ELLA: Empowering LLMs for Interpretable, Accurate and Informative Legal Advice
Yutong Hu, Kangcheng Luo, Yansong Feng
TL;DR
This work addresses the reliability gap in legal LLM advice by introducing ELLA, a framework that grounds LLM responses in retrieved legal articles and cases and provides sentence-level interpretability. It comprises four components—Chat Interface, Interactive Legal Article Selection, Response Interpretation, and Legal Case Retrieval—supported by fine-tuned embedding models ($BGE_1$, $BGE_2$) and a threshold-based explainability mechanism ($Thr_1=0.85$, $Thr_2=0.65$). Automated evaluation shows that the fine-tuned embedding for interpretation improves ranking metrics (NDCG@K), while a user study demonstrates that interactive article selection and case retrieval enhance accuracy and readability, despite some noise in top-3 article selections.
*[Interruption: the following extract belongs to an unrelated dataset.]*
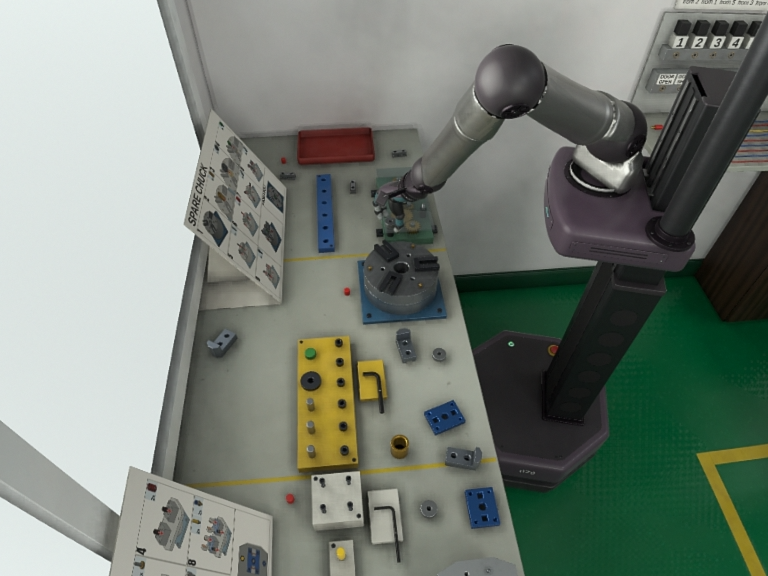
The approach promises more trustworthy legal consultations and can be extended to other jurisdictions by incorporating additional legal knowledge sources and more advanced retrieval modules.
Abstract
Despite remarkable performance in legal consultation exhibited by legal Large Language Models(LLMs) combined with legal article retrieval components, there are still cases when the advice given is incorrect or baseless. To alleviate these problems, we propose {\bf ELLA}, a tool for {\bf E}mpowering {\bf L}LMs for interpretable, accurate, and informative {\bf L}egal {\bf A}dvice. ELLA visually presents the correlation between legal articles and LLM's response by calculating their similarities, providing users with an intuitive legal basis for the responses. Besides, based on the users' queries, ELLA retrieves relevant legal articles and displays them to users. Users can interactively select legal articles for LLM to generate more accurate responses. ELLA also retrieves relevant legal cases for user reference. Our user study shows that presenting the legal basis for the response helps users understand better. The accuracy of LLM's responses also improves when users intervene in selecting legal articles for LLM. Providing relevant legal cases also aids individuals in obtaining comprehensive information.